We are talking about blogs that don't use https because they don't sell things. Expired certificates are out of scope of this comment thread.
It reduces it a little bit. But if you drop the risk of a random site being malicious by 25% that's not a very important change. The user still has to be wary. That reduction is not worth anything as drastic as blocking the site.
> We are talking about blogs that don't use https because they don't sell things. Expired certificates are out of scope of this comment thread.
I got the impression we were primarily talking about broken https. It's definitely not out of scope entirely:
"If it says the certificate for your bank is expired, you need to stop. If it says the certificate for the 10 year old public blog post that was linked by a 5 year old Reddit post as describing the solution to your problem, that should not matter, and you just want to read the non-secret contents of whatever is on that page regardless of whether the site's maintainer turned on HTTP to HTTPS redirects and then neglected to renew the certificate."

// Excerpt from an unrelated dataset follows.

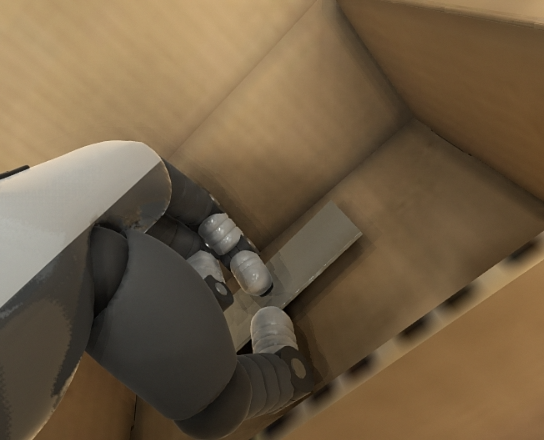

The exception is cases where the site operator has opted in to HSTS or similar to indicate their decision to rather disable access than allow insecure access.
No I don't. At least not if it's recent. A certificate that expired in the last month is roughly equal in safety to a certificate that's valid for another month or two.
Expiration is a backup safety measure and the risk is mostly based on how long it's been since the certificate was issued.
Unless any banks are going around leaking keys right after they expire for some weird reason?
Certificate validity is binary. either it all is, or it isn’t. this included “not before”
Whereas a certificate error on a disused blog is pretty much what you'd expect from a disused blog.
I think.
So this is where the "cheat code" comes in handy:
https://subdomain.preloaded-hsts.badssl.com/
https://pinning-test.badssl.com/
Then there are those which have no "cheat code" bypass, so you'd have to use some other method:
TLS is fragile, and working around it is often necessary. Certs can expire or be revoked (anywhere in the chain) and the renewal process can be bugged. The time on the client (required for confirmation of certificate validity window) could be wrong (either accidentally or deliberately).
Requiring TLS on an inter-LAN connection is mostly useless, and impossible if no Internet gateway is available.
what do you mean?
> Requiring TLS on an inter-LAN connection is mostly useless
there are many ways to intercept inter-LAN traffic, and:
> and impossible if no Internet gateway is available.
DNS validation? Run your own CA and trust it in your intranet?
The TLS errors that aren't unbypassible by specification (i.e. HSTS, see https://datatracker.ietf.org/doc/html/rfc6797) can be bypassed on Firefox just fine. It's only the ones where the spec says bypassing the error shouldn't be possible where Firefox takes a hard stance.
Chrome had to alter their bypass string several times because vendors documented the override rather than fixing their insecure crapware. It makes total sense to me that Firefox does the same.
It is rubbish software, the developers routinely ignore fixing actual bugs in favor of new features, and I wish we had a better alternative that wasn't married to Google.
If you ever do this, use a separate browser profile or incognito window. Don't use this just to e.g. get to a captive portal (use example.com or neverssl.com for that).
You only need the "cheat code" if the site is using HSTS, which suggests it's the production web site of something that has a reason to try to be secure. If you're in a separate dev envrionment (different origin), you probably won't have HSTS set.
For local development or browser-to-local-app communication, localhost counts as a secure origin even without HTTPS.